2017 begannen die Bauarbeiten und zwei Jahre später, im Juli 2019, wurde die 28 Kilometer lange Strecke in Betrieb genommen. Fünf Züge mit jeweils 118 Plätzen verkehren seitdem im Regelbetrieb. Gleichzeitig wurden drei Bahnhöfe revitalisiert: Bad Bentheim, Nordhorn und Neuenhaus. Künftig soll die Strecke noch über die Orte Bemlichheim und Coevorden bis in die Niederlande weitergeführt werden.
Aufbruchsstimmung in der Grafschaft
Um die Bevölkerung für das Vorhaben zu sensibilisieren und zu begeistern, kreierten die Initiatoren unter dem Namen Projekt Regiopa eine neue Marke. Sie steht nicht nur die neue Bahnstrecke, sondern darüber hinaus für all das, was sie mit sich bringt: modernisierte Bahnhöfe, drei neue, barrierefreie Haltestellen und insgesamt 300 Parkplätze für den Umstieg von Pkw auf die Bahn. Das gesamte Paket verbessert nicht nur die Mobilität der Bevölkerung, sondern damit verbunden auch die Lebensqualität – es weht ein frischer Wind durch die Grafschaft, der die Region auch für Touristen, Unternehmen und Neubürger interessanter macht.
Kommunikativ setzt die Bentheimer Eisenbahn AG auf einen Mix auf Print- und Online-Maßnahmen. Unter dem Titel „Die Grafschaft am Zug“ erschienen drei Ausgaben einer Projektzeitung, die jeweils der regionalen Tageszeitung beilagen. Sie stand zudem als Download bereit und wurde in Bussen, Reisebüros und Tourist-Information-Stellen verteilt. Auf Anfrage wurde die Zeitung auch per Post verschickt.
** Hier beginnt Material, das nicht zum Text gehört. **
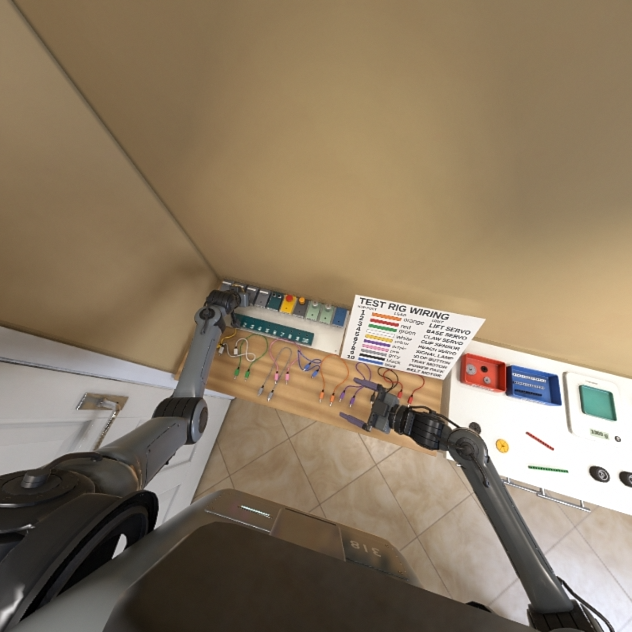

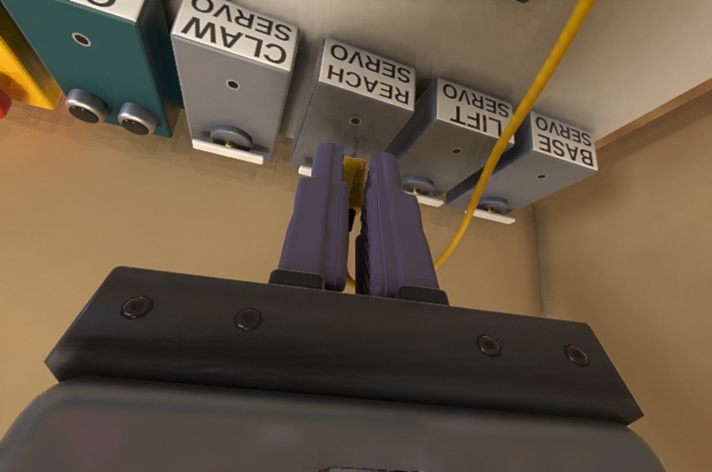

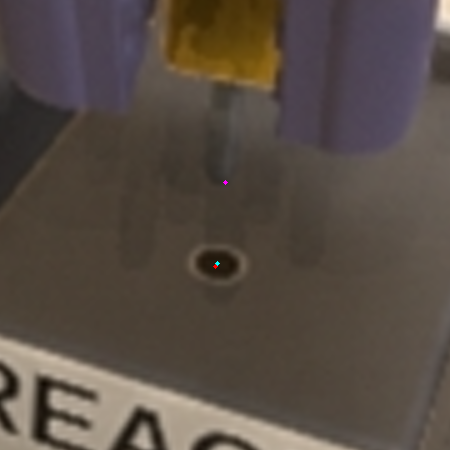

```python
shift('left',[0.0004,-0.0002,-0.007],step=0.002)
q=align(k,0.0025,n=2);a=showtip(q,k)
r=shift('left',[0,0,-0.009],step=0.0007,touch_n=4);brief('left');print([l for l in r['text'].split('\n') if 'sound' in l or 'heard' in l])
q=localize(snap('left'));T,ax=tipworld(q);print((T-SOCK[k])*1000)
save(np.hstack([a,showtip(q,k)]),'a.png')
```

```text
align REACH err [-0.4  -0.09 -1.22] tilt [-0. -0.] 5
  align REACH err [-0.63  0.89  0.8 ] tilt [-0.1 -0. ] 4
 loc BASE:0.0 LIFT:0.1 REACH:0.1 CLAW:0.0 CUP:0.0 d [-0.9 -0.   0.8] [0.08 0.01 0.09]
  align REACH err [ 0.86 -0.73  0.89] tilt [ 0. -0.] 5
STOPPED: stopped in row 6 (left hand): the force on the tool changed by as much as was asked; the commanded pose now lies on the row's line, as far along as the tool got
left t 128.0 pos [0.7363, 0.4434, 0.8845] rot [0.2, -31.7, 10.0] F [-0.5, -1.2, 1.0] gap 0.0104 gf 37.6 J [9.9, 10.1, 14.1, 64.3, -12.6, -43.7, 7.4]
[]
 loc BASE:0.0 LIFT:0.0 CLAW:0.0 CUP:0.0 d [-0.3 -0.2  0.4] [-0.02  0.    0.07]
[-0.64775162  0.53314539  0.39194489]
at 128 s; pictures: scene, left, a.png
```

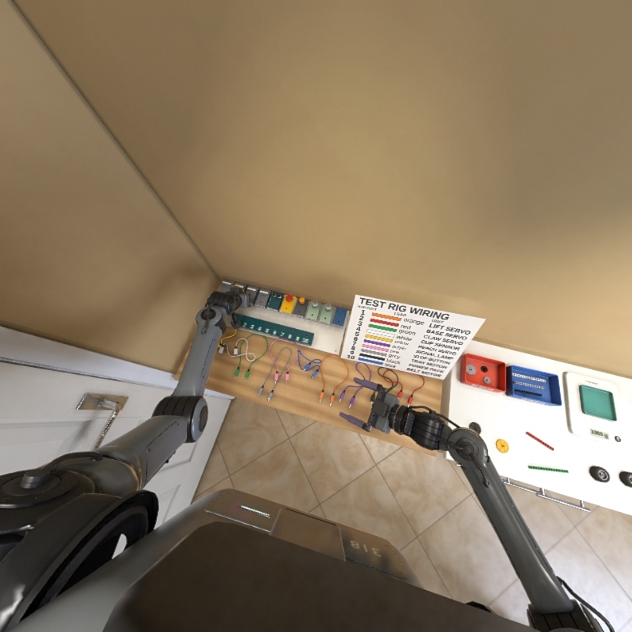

Im Internet waren aktuelle Informationen während der Projektphase über eine eigene Website sowie über eine Facebook-Seite abrufbar. Darüber hinaus wurde das gesamte Projekt Regiopa kontinuierlich per Video dokumentiert, um den Bürgerinnen und Bürgern einen Blick hinter die Kulissen zu ermöglichen. Zu den Highlights gehörte unter anderem die Vorstellung der fünf neuen, hochmodernen Züge im Januar 2019. Die Videos sind auf dem Youtube-Kanal der Bentheimer Eisenbahn verfügbar und wurden auch über Whats App und soziale Medien gestreut.
Mehr Fahrgäste als erwartet
Die neue Bahnstrecke wird noch besser angenommen als erwartet: Im Bewertungsverfahren hatte man mit 1700 Fahrgästen pro Betriebstag gerechnet, die tatsächliche Zahl liegt aber bei rund 2500. „Ich freue mich, dass wir unsere Region mobiler gemacht haben und fit für die Anforderungen an das neue Mobilitätsverhalten der Gesellschaft“, sagt Ralf Uekermann, Projektleiter Bentheimer Eisenbahn AG.
Das Projekt Regiopa der Bentheimer Eisenbahn ist für den Marken-Award 2021 nominiert, der am 24. August als Live-Stream-Event stattfinden wird. Es tritt in der Kategorie „Beste neue Marke“ gegen die Stadtmarketing-Offensive „Duisburg ist echt“ an. Das Projekt Regiopa ist das zweite von insgesamt zehn Finalisten-Portraits, die in den kommenden Wochen auf absatzwirtschaft.de vorgestellt werden.